夜の部

17:05からは、いよいよ「怖い夜の部」がスタート。

開場と共に入場してきたお客さんたちのなかには、昼の部でも見かけた顔ぶれがちらほら。

それも決して少なくない人数が昼夜を通して参加していたらしく、出演者たちへの愛の深さと、このイベントを楽しみにしていたことが伝わってきます。

【怪談】影野ゾウ

夜の部も駄ゞ田メダさんによる主催挨拶から始まり、ステージのトップバッターも同じく影野ゾウさん。

しかし不可思議な話に聴き入った昼の部とは打って変わって、夜の部の客席には緊張感が漂います。

口調や声色を大きく変えているわけではなく、先ほどと同じ会場で、同じ人の話を聴いているはずなのに、昼の部とは明らかに雰囲気が違う。
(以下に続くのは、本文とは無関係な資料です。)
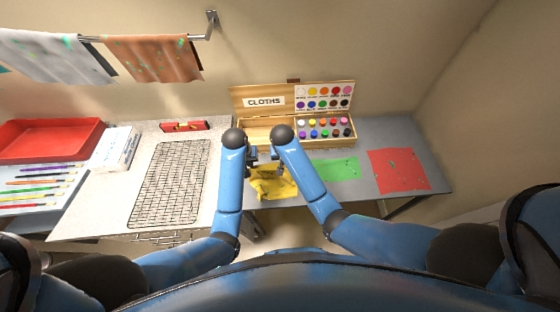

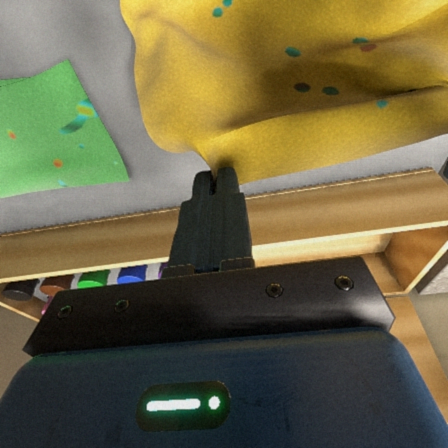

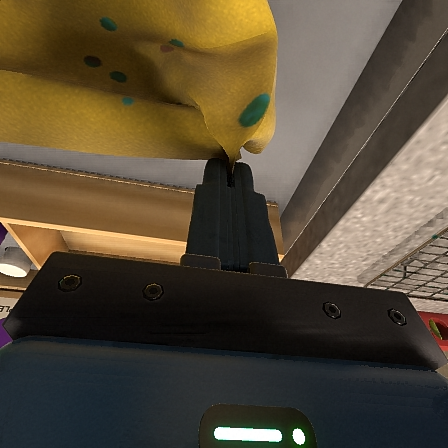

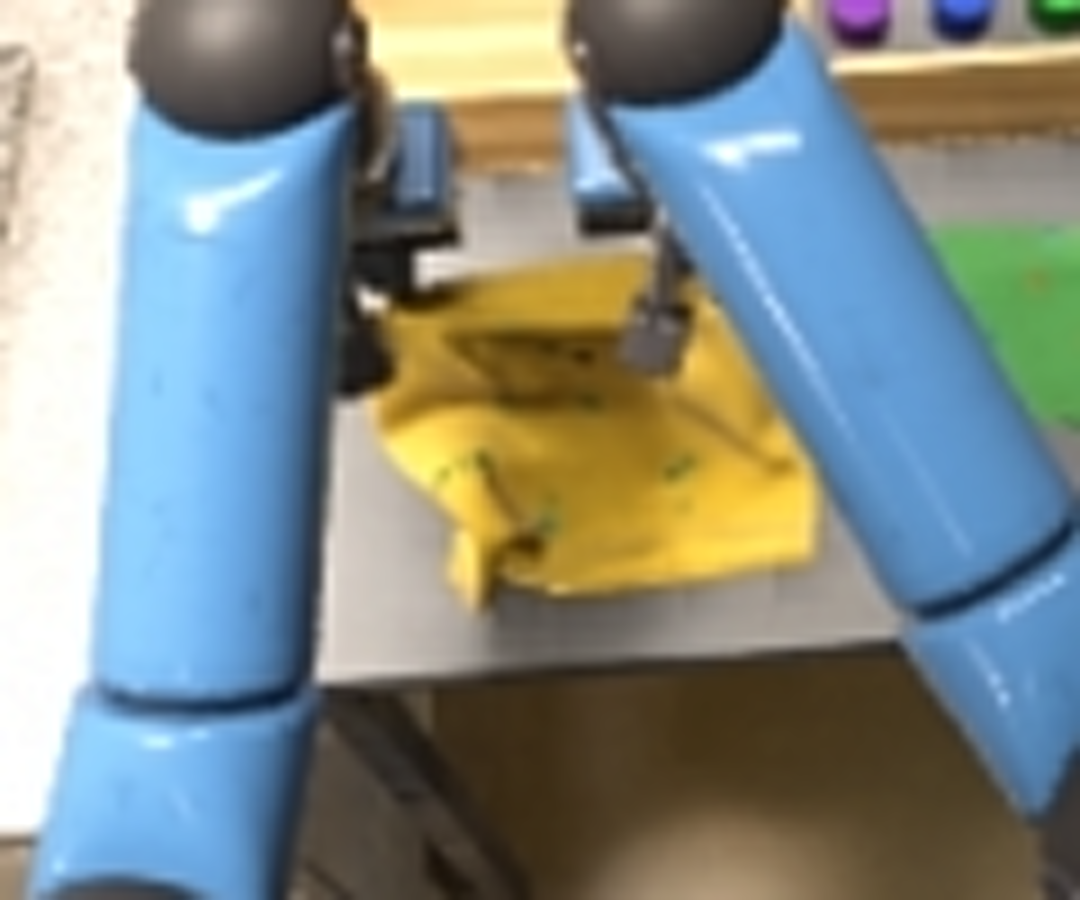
昼には決して響くことのなかった小さな悲鳴や息を呑む音まで聞こえてきて、周囲を満たす空気もピリリと引き締まったかのよう。昼夜の境界を明確に切り分ける、「怖い夜の部」にふさわしいスタートとなりました。

【怪談】なんじょう

続いてステージに立ったのは、なんじょうさん。

1人目からフルスロットルだった影野ゾウさんの流れを引き継いで、しかし「怖さ」のベクトルが異なる話を語り始めます。

昼夜を通してこの会場で語られた話のなかでも、特に異質さが際立っていた怪談。「恐怖」の性質にもさまざまあることを思い出す、濃密なひと時となりました。

【怪談】Dr.マキダシ

怪談パートのラストを飾ったのは、昼の部に続いて登場したDr.マキダシさん。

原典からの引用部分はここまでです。